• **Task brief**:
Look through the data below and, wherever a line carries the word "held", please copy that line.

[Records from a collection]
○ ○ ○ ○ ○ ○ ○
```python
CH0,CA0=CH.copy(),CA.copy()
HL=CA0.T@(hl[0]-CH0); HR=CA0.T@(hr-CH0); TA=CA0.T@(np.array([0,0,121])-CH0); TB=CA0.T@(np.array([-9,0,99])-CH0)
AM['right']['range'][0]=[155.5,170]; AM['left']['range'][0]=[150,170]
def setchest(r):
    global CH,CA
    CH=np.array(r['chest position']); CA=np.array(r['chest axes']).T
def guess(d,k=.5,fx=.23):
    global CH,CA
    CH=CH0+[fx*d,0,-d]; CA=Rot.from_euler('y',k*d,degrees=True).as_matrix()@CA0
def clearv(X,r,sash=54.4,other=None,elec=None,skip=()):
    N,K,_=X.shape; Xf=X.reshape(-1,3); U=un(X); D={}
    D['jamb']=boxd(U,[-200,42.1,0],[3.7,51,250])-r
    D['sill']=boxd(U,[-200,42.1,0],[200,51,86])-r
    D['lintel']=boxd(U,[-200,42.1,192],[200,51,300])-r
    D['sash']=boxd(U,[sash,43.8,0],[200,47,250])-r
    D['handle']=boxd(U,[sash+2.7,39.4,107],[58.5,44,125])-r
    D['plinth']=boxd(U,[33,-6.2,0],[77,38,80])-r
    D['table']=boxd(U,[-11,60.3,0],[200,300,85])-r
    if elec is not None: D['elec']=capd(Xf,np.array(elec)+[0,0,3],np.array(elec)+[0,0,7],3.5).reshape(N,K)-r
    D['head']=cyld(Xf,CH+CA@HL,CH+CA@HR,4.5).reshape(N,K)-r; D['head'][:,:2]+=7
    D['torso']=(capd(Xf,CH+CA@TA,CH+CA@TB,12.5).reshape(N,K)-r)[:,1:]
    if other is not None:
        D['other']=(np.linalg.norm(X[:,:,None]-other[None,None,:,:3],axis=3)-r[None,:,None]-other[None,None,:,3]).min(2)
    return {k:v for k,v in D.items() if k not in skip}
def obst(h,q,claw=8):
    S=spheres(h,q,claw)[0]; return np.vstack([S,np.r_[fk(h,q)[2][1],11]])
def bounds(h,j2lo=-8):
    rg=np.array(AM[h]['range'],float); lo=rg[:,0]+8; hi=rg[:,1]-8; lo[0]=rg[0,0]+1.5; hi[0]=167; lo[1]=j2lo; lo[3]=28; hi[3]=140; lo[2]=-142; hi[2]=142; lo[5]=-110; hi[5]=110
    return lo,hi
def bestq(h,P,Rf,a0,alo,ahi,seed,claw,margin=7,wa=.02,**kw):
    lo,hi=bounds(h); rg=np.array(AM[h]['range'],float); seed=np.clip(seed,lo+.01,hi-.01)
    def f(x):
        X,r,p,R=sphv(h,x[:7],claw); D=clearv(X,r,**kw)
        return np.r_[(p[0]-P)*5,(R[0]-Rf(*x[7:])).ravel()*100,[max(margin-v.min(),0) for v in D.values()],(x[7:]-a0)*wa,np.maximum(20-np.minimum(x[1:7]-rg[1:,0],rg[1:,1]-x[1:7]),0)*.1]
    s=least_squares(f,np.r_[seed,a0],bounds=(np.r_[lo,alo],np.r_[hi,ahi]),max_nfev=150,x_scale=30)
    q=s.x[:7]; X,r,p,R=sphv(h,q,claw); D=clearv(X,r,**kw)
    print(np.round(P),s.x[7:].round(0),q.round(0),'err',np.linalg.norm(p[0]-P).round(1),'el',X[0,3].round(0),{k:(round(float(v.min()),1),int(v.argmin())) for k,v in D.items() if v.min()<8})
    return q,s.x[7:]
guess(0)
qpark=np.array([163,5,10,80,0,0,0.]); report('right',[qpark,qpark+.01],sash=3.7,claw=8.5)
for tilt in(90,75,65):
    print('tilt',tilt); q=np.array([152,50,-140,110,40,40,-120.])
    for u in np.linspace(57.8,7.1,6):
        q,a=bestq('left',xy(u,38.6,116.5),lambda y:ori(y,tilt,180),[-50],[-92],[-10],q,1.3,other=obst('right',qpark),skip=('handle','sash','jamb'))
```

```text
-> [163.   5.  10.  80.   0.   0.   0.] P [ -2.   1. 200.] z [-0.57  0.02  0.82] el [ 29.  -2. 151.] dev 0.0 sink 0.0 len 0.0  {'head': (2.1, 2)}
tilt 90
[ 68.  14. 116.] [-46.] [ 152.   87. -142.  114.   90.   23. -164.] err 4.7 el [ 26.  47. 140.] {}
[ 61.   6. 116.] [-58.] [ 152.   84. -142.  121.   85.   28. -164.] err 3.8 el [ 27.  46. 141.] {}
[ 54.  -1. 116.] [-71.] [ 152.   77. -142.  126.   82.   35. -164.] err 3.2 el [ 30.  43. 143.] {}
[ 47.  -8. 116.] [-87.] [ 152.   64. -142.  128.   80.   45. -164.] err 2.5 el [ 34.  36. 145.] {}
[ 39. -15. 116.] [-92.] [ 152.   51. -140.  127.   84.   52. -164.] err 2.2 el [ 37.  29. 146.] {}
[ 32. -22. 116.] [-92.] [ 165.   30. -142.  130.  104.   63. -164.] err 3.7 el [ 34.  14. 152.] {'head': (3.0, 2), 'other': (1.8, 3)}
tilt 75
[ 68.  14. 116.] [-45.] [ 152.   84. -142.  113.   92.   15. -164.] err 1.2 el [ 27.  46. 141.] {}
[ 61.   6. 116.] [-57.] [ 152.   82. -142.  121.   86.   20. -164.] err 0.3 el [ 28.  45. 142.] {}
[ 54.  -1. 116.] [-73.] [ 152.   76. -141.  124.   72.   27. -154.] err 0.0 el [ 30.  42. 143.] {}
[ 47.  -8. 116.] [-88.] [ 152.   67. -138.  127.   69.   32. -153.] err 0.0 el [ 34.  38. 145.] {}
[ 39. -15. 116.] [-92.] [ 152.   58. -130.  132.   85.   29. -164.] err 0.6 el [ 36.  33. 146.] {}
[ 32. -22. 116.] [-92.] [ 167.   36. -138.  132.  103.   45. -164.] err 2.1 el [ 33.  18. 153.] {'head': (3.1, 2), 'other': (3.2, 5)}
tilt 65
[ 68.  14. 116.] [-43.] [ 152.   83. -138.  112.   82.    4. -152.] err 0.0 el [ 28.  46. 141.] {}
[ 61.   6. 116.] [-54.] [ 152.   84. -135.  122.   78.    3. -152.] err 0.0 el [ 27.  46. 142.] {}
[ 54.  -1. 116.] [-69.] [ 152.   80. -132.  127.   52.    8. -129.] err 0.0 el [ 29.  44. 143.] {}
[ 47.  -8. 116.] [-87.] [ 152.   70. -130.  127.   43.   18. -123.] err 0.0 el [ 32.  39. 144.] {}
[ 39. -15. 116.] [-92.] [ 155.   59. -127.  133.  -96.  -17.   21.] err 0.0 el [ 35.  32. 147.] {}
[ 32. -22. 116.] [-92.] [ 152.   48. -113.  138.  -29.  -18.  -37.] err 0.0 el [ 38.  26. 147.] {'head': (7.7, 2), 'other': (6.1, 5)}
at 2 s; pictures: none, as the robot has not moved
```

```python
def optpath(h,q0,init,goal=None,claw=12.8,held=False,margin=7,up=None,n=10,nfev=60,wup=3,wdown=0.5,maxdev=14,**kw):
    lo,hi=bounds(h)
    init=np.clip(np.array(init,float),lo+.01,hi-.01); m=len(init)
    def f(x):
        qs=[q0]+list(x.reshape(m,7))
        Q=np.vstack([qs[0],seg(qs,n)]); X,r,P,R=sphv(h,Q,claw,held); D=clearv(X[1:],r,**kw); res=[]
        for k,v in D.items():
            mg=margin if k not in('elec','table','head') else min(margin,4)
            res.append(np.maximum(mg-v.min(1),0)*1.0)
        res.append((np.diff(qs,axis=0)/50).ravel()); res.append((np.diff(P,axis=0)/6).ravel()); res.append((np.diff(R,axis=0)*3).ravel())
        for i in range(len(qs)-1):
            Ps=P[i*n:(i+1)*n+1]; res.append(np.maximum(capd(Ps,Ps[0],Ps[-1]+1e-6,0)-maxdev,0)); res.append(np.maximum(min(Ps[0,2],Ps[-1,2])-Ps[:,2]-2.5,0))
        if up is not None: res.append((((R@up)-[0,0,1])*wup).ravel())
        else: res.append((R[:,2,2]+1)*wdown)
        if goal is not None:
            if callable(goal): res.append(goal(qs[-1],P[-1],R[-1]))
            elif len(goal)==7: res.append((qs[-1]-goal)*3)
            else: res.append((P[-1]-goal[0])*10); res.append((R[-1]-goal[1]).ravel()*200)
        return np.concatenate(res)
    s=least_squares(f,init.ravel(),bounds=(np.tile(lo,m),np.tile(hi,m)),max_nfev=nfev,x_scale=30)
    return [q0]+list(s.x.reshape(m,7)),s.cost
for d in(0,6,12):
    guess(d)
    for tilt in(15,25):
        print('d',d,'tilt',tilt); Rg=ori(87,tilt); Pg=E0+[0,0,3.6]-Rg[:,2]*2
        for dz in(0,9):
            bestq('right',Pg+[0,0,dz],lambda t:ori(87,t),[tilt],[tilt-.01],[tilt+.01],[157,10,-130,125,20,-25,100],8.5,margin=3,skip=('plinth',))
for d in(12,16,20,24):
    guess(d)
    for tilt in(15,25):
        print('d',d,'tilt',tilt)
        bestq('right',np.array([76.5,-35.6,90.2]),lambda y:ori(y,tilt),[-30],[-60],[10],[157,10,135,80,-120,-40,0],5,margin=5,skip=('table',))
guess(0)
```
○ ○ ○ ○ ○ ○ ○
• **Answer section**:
def optpath(h,q0,init,goal=None,claw=12.8,held=False,margin=7,up=None,n=10,nfev=60,wup=3,wdown=0.5,maxdev=14,**kw):
        Q=np.vstack([qs[0],seg(qs,n)]); X,r,P,R=sphv(h,Q,claw,held); D=clearv(X[1:],r,**kw); res=[]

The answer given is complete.